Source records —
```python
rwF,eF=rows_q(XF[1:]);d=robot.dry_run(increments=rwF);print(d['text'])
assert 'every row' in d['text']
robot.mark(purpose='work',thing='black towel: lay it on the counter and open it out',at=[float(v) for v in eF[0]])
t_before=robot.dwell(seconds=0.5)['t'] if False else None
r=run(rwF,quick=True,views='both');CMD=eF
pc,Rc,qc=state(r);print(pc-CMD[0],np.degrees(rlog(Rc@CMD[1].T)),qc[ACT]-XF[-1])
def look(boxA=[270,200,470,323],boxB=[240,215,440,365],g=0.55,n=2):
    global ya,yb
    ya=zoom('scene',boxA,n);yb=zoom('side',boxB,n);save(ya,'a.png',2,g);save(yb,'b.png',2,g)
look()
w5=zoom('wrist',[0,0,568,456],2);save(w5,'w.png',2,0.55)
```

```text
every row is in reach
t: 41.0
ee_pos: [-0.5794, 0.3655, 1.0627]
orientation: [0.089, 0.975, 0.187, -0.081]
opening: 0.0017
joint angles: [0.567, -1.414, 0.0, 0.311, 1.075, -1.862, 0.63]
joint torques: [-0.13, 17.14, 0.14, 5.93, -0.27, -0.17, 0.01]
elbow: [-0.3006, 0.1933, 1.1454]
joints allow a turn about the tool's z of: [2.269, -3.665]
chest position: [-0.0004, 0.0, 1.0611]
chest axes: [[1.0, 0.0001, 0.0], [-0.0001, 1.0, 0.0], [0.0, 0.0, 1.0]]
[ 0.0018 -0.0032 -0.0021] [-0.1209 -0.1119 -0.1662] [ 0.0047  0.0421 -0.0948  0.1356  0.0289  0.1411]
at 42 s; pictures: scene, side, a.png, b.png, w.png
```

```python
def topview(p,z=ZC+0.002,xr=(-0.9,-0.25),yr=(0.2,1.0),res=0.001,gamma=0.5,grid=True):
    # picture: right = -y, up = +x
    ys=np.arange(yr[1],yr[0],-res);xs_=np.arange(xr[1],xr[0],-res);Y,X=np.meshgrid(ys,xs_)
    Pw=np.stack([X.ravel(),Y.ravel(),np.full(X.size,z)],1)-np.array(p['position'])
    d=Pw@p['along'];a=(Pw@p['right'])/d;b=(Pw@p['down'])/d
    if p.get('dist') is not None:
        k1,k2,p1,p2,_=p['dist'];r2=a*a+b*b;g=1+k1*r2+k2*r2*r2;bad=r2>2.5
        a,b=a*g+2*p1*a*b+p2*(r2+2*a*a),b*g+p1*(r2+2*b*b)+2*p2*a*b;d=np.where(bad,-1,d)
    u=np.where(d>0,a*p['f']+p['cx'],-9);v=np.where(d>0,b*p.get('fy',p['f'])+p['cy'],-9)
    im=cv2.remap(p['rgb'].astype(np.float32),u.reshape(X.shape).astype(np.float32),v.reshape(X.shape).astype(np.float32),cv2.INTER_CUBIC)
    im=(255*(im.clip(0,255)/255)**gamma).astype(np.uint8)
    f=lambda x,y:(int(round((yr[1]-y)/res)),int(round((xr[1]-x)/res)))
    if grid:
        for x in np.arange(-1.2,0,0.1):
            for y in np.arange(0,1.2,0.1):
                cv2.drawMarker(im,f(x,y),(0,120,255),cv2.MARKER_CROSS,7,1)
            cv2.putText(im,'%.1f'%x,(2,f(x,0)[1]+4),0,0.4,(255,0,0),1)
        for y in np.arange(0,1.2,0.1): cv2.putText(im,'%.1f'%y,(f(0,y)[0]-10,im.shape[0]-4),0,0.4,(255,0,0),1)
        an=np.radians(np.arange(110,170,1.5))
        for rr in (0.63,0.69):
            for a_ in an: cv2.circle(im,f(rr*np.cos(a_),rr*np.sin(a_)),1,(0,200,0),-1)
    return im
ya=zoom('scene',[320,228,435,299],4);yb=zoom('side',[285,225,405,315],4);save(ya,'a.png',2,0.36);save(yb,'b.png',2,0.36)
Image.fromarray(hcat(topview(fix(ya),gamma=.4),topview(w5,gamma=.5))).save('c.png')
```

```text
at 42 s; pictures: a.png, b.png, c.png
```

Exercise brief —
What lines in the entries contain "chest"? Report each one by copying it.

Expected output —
chest position: [-0.0004, 0.0, 1.0611]
chest axes: [[1.0, 0.0001, 0.0], [-0.0001, 1.0, 0.0], [0.0, 0.0, 1.0]]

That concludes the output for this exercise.